I guess there's a reason Ludwig's P-85 was so successful all these decades?
 

BonsaiMagpie

Junior Member
You weren't kidding. I've liked the Mag throwoff the few times I've used one at Guitar Center, but didn't consider the size. The extra bulk looks so unnecessary.



This reminds me of this Sonor Designer kit I just saw on Craigslist. It's so overbuilt. I wouldn't mind having it though!

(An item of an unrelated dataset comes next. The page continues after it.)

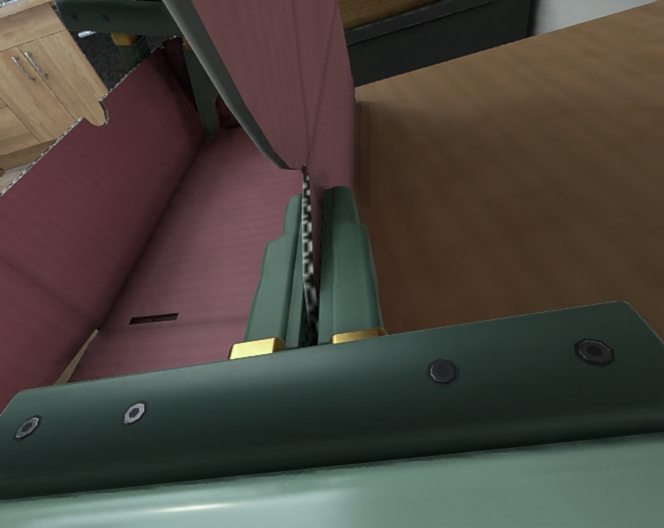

The lad I share a room with has this exact kit. It's a beast for something so small.
 

Rattlin' Bones

Gold Member
That's what I try, but like on the Sonor the butt place extends way past the rims so it becomes a lethal weapon if my right leg happens to make contact with it while playing the kick. More like it's gotta be at 10 or 11 o'clock position, which is a pain and is limited by where my smallest rack tom to left is situated. When I use rack on a stand - which - is often - the space is limited.
 

Skrivarna

Senior Member
More like it's gotta be at 10 or 11 o'clock position, which is a pain and is limited by where my smallest rack tom to left is situated.
I always put the throw off in 12 or 6 o' clock, as I learned in school. The idea was to make sure you always played right on top of the snares, also when moving closer to the rim (for dynamics an/or sound). No idea if this actually makes any difference but I cannot really change my habits now, can I?